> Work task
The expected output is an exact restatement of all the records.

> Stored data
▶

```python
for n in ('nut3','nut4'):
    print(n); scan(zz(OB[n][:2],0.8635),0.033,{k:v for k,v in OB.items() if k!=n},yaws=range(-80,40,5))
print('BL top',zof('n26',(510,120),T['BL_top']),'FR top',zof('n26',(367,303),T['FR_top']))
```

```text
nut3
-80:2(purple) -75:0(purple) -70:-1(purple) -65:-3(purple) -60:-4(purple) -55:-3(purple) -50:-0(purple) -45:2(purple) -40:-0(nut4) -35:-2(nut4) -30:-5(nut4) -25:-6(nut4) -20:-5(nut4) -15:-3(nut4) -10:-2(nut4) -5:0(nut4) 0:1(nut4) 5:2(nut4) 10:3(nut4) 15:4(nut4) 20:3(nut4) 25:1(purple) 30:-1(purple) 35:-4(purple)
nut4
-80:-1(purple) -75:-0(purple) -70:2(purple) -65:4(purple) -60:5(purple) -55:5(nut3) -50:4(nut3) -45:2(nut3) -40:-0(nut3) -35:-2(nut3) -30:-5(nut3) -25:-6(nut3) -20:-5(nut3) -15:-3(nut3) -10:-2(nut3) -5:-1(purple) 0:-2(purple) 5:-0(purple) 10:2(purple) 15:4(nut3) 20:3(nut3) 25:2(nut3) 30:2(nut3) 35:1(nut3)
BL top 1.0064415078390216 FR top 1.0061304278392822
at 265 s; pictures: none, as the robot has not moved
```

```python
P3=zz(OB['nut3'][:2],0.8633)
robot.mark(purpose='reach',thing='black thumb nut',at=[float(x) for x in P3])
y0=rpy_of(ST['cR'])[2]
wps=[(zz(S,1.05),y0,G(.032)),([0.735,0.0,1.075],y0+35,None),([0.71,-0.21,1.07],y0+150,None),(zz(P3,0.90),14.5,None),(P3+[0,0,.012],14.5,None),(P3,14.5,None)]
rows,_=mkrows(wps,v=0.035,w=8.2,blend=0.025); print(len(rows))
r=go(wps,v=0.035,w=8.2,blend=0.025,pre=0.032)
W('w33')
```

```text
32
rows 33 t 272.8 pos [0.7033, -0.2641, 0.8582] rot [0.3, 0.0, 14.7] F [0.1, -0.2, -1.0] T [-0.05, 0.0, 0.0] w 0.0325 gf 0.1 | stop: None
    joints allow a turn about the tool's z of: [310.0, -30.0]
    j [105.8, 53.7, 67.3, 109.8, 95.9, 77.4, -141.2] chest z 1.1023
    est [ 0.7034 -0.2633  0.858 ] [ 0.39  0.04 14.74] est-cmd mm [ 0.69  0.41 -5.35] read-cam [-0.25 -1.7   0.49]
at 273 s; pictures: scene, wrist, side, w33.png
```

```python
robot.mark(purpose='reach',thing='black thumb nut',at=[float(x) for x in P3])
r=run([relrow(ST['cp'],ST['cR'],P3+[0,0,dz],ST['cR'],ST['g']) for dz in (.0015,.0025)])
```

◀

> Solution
```python
for n in ('nut3','nut4'):
    print(n); scan(zz(OB[n][:2],0.8635),0.033,{k:v for k,v in OB.items() if k!=n},yaws=range(-80,40,5))
print('BL top',zof('n26',(510,120),T['BL_top']),'FR top',zof('n26',(367,303),T['FR_top']))
```

```text
nut3
-80:2(purple) -75:0(purple) -70:-1(purple) -65:-3(purple) -60:-4(purple) -55:-3(purple) -50:-0(purple) -45:2(purple) -40:-0(nut4) -35:-2(nut4) -30:-5(nut4) -25:-6(nut4) -20:-5(nut4) -15:-3(nut4) -10:-2(nut4) -5:0(nut4) 0:1(nut4) 5:2(nut4) 10:3(nut4) 15:4(nut4) 20:3(nut4) 25:1(purple) 30:-1(purple) 35:-4(purple)
nut4
-80:-1(purple) -75:-0(purple) -70:2(purple) -65:4(purple) -60:5(purple) -55:5(nut3) -50:4(nut3) -45:2(nut3) -40:-0(nut3) -35:-2(nut3) -30:-5(nut3) -25:-6(nut3) -20:-5(nut3) -15:-3(nut3) -10:-2(nut3) -5:-1(purple) 0:-2(purple) 5:-0(purple) 10:2(purple) 15:4(nut3) 20:3(nut3) 25:2(nut3) 30:2(nut3) 35:1(nut3)
BL top 1.0064415078390216 FR top 1.0061304278392822
at 265 s; pictures: none, as the robot has not moved
```

```python
P3=zz(OB['nut3'][:2],0.8633)
robot.mark(purpose='reach',thing='black thumb nut',at=[float(x) for x in P3])
y0=rpy_of(ST['cR'])[2]
wps=[(zz(S,1.05),y0,G(.032)),([0.735,0.0,1.075],y0+35,None),([0.71,-0.21,1.07],y0+150,None),(zz(P3,0.90),14.5,None),(P3+[0,0,.012],14.5,None),(P3,14.5,None)]
rows,_=mkrows(wps,v=0.035,w=8.2,blend=0.025); print(len(rows))
r=go(wps,v=0.035,w=8.2,blend=0.025,pre=0.032)
W('w33')
```

```text
32
rows 33 t 272.8 pos [0.7033, -0.2641, 0.8582] rot [0.3, 0.0, 14.7] F [0.1, -0.2, -1.0] T [-0.05, 0.0, 0.0] w 0.0325 gf 0.1 | stop: None
    joints allow a turn about the tool's z of: [310.0, -30.0]
    j [105.8, 53.7, 67.3, 109.8, 95.9, 77.4, -141.2] chest z 1.1023
    est [ 0.7034 -0.2633  0.858 ] [ 0.39  0.04 14.74] est-cmd mm [ 0.69  0.41 -5.35] read-cam [-0.25 -1.7   0.49]
at 273 s; pictures: scene, wrist, side, w33.png
```

```python
robot.mark(purpose='reach',thing='black thumb nut',at=[float(x) for x in P3])
r=run([relrow(ST['cp'],ST['cR'],P3+[0,0,dz],ST['cR'],ST['g']) for dz in (.0015,.0025)])
```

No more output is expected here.